Although the imaging characteristics of Ewing sarcoma can be suggestive, they are not pathognomonic. Several other conditions—including metastatic tumors such as neuroblastoma, lymphoma, and osteosarcoma, as well as benign lesions like Langerhans cell histiocytosis, meningioma, desmoplastic small round cell tumor, and plasmacytoma—can present with similar imaging features. This was shown in our case, where imaging findings were suggestive of a malignant lesion but did not allow for a definitive etiological diagnosis, particularly given the unusual location.
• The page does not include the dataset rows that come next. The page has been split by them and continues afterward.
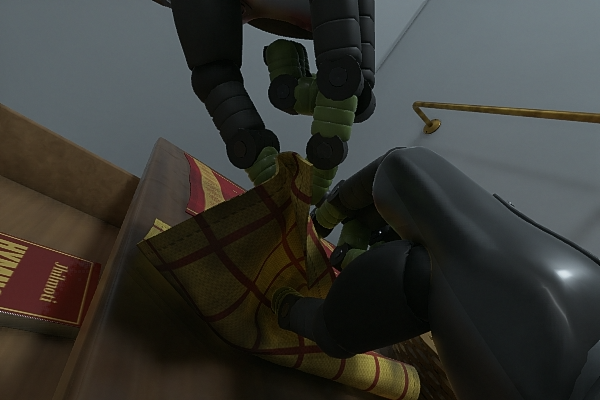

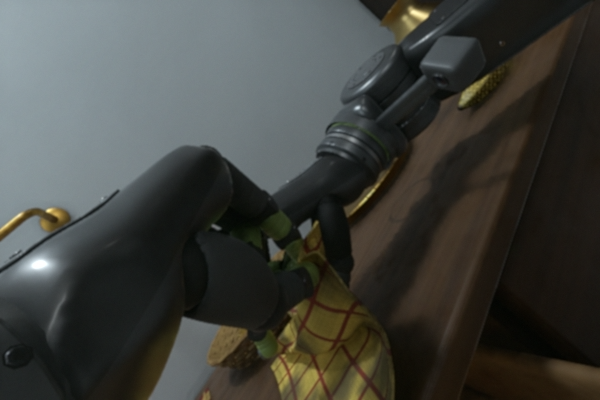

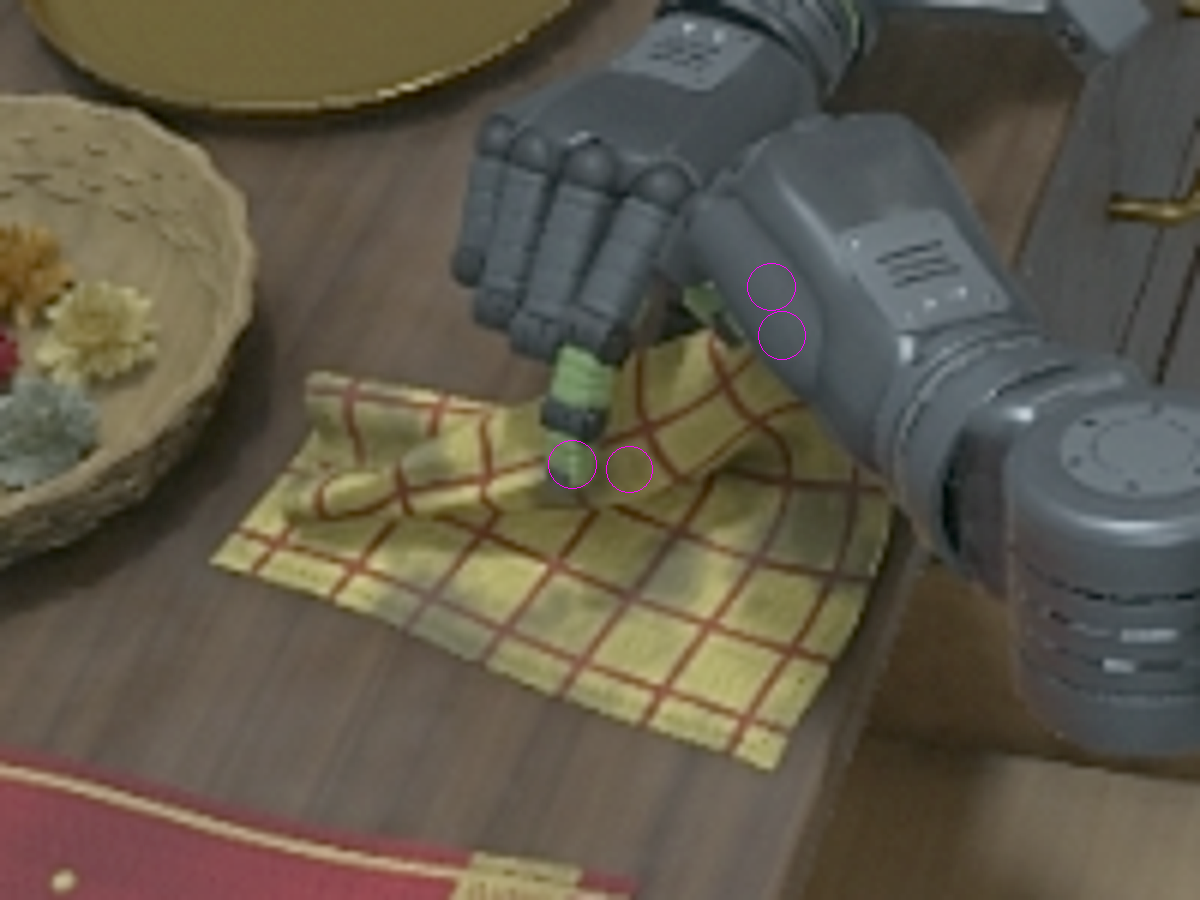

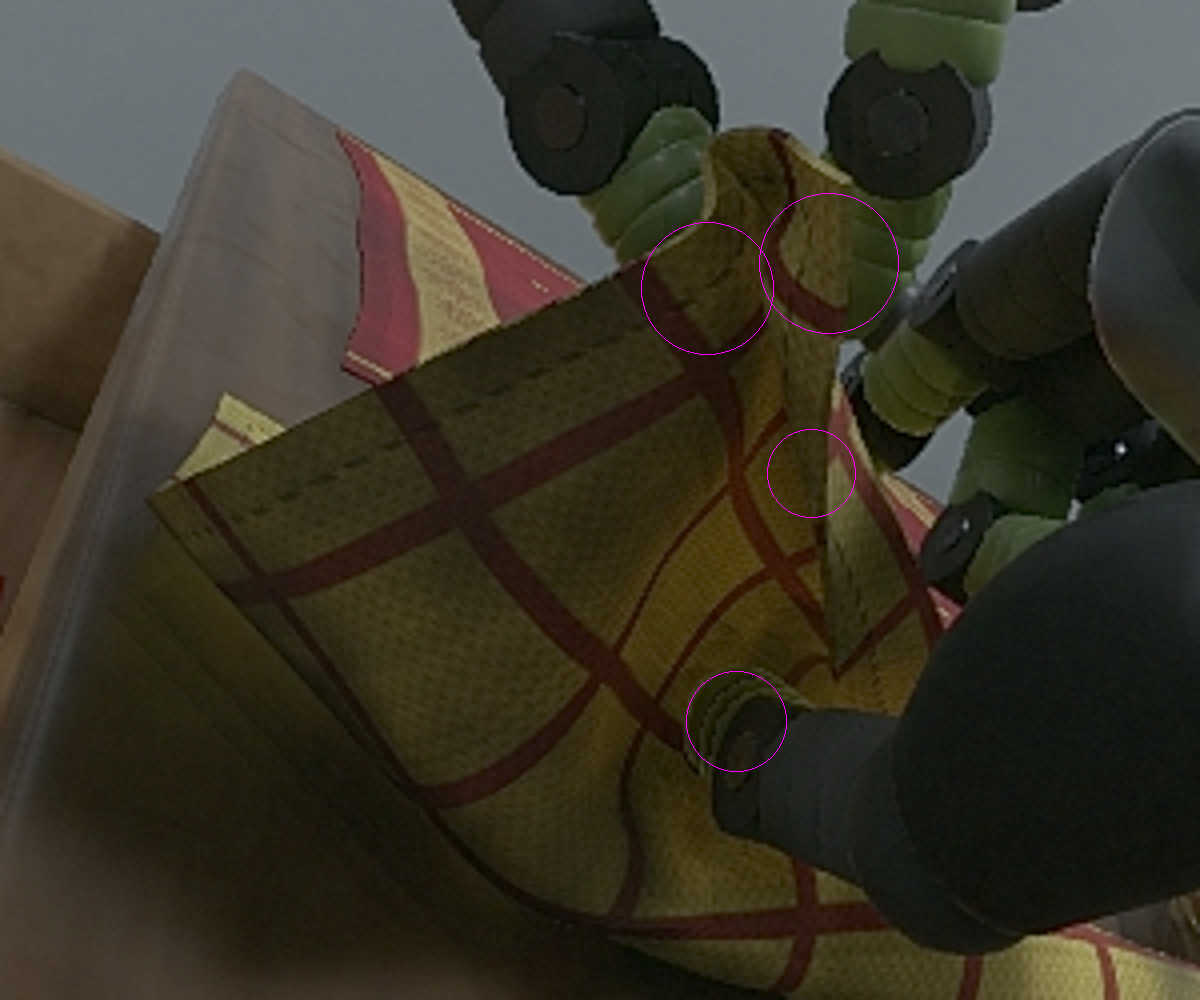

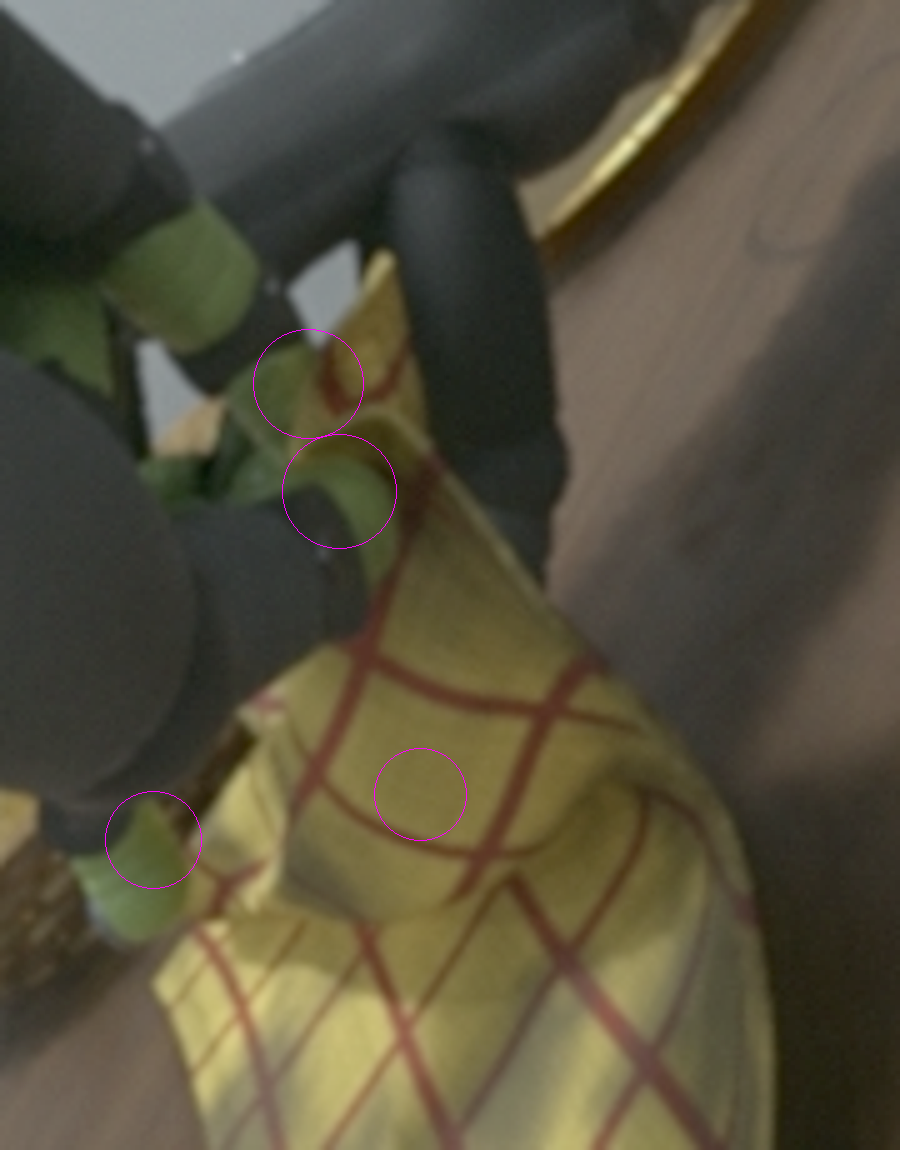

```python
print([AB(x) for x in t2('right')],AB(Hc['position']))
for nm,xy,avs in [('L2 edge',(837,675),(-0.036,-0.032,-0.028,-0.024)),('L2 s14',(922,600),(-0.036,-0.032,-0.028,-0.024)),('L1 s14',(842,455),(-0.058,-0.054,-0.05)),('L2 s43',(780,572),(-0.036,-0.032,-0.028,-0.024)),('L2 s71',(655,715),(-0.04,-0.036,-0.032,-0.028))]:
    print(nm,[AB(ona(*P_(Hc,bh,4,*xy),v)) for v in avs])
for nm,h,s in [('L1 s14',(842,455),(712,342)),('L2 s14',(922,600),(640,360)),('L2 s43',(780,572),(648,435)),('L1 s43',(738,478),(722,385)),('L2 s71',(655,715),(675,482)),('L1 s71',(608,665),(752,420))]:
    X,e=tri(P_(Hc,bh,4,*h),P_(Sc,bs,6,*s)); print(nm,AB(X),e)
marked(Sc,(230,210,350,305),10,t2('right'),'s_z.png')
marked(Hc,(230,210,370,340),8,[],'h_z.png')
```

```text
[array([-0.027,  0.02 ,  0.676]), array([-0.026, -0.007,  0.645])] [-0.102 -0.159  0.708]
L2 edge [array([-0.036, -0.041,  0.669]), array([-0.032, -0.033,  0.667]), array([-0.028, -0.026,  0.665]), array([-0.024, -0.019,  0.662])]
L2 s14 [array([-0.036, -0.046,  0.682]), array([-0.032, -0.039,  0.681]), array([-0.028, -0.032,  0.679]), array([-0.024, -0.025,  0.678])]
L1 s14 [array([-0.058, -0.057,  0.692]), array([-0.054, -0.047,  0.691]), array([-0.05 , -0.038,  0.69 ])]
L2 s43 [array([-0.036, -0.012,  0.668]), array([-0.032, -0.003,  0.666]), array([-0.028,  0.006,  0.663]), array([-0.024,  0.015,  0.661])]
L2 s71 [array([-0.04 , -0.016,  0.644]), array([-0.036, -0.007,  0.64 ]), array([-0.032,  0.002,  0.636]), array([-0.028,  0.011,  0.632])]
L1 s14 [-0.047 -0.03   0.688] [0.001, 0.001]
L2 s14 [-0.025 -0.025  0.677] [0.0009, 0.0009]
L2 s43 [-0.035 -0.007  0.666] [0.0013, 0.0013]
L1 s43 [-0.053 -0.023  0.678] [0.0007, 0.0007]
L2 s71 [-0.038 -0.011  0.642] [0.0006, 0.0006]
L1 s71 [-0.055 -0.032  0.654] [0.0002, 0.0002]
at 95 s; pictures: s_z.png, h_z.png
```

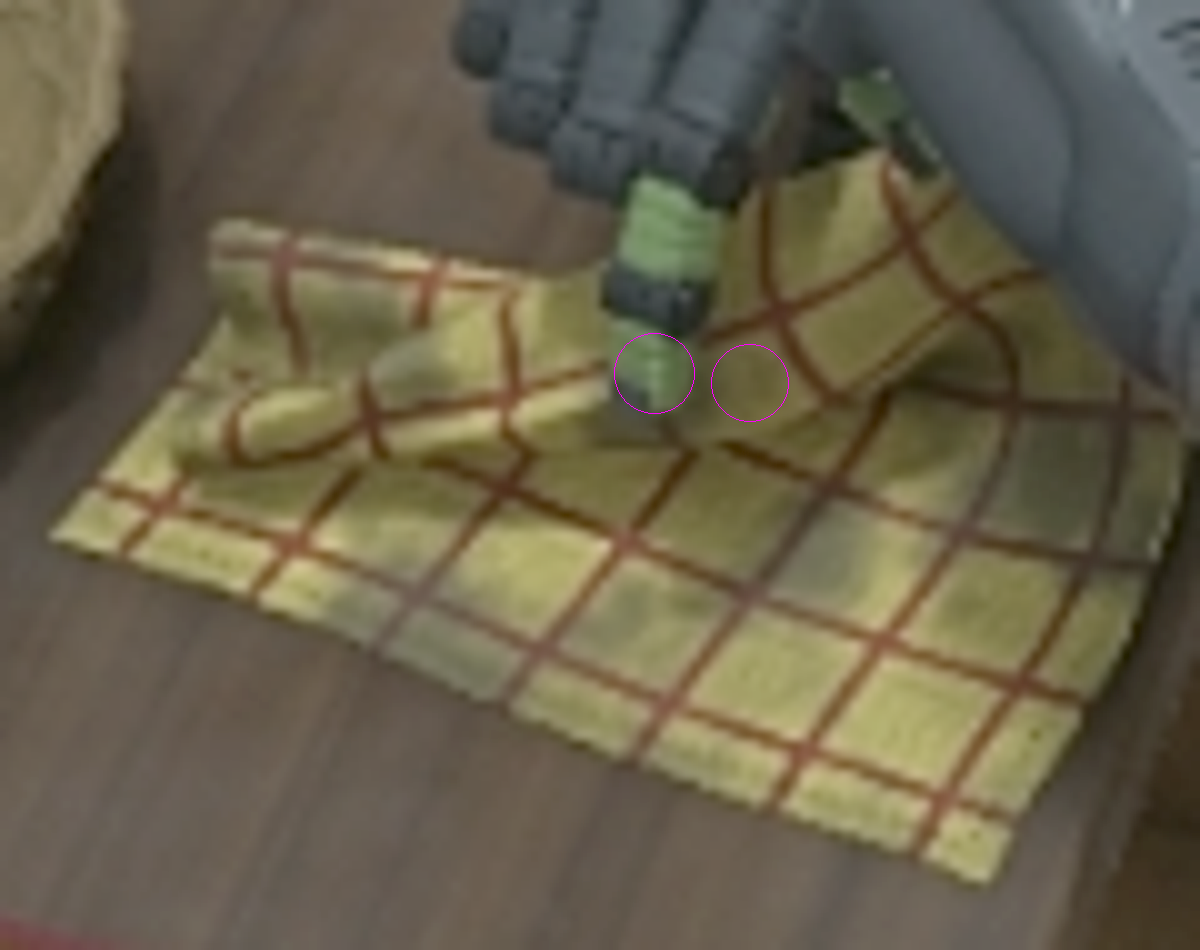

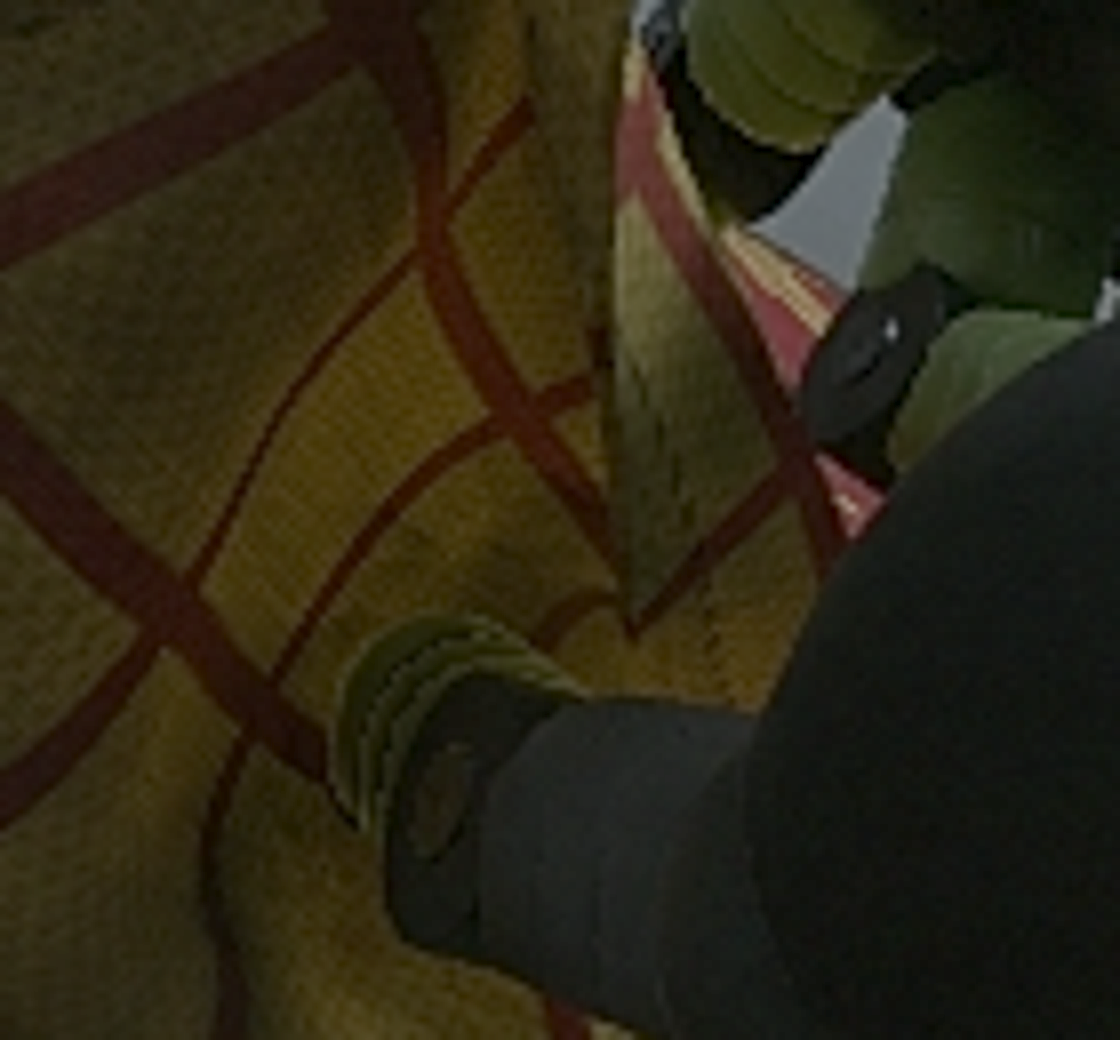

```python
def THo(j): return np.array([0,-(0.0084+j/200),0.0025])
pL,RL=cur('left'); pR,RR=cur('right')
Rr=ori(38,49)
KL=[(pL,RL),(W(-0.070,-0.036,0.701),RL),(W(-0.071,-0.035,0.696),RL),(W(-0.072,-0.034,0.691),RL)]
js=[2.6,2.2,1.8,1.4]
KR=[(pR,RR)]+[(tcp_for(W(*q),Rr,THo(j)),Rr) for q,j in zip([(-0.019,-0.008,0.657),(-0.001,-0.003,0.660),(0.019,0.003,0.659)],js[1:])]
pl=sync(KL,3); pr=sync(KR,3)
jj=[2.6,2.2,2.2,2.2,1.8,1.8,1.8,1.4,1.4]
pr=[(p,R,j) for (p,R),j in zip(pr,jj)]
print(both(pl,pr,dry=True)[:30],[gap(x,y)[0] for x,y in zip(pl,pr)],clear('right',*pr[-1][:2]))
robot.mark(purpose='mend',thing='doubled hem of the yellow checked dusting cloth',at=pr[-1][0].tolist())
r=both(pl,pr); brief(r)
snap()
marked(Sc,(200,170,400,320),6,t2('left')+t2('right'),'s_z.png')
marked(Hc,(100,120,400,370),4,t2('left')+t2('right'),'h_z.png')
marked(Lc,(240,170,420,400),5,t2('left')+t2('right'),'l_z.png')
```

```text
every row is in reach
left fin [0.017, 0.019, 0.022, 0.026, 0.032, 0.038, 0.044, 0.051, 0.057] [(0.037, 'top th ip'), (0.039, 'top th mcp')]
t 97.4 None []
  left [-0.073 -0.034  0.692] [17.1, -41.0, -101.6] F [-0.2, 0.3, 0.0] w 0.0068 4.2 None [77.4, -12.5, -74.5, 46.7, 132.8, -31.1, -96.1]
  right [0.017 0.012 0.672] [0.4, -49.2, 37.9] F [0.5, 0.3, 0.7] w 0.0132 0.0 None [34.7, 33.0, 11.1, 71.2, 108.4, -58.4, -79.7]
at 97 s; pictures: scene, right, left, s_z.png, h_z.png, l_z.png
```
Therefore, biopsy and immunohistochemical analysis are essential for establishing a definitive diagnosis. Histologically, Ewing sarcoma is characterized by small, round cells with a high nuclear-to-cytoplasmic ratio and clear, poorly defined cytoplasm. Immunohistochemistry typically demonstrates strong membranous positivity for CD99, a highly sensitive marker for Ewing sarcoma. ¹⁴ Additional markers that may show positivity include neuron-specific enolase, synaptophysin, and S-100 protein. Nuclear staining with anti-FLI1 antibody is also considered specific for tumors of the Ewing family. Furthermore, the presence of the t(11;22)(q24;q12) chromosomal translocation—detected in up to 85% of cases—provides strong molecular confirmation of the diagnosis.^15,16

When feasible, surgical resection is the preferred treatment for Ewing sarcoma. In cases where surgery is not feasible, radiotherapy combined with multi-agent chemotherapy—typically using the VAC (vincristine, doxorubicin, cyclophosphamide) regimen alternating with IE (ifosfamide, etoposide)—represents the standard therapeutic approach.^17,18 The use of multi-agent chemotherapy is essential for reducing the risk of metastasis and recurrence. ¹⁹

Conclusion

Skull involvement in Ewing sarcoma is rare, particularly in the sphenoid bone. This case highlights the importance of including Ewing sarcoma in the differential diagnosis of unexplained swelling in atypical anatomical locations. MRI remains the imaging modality of choice, while definitive diagnosis relies on biopsy and immunohistochemical analysis.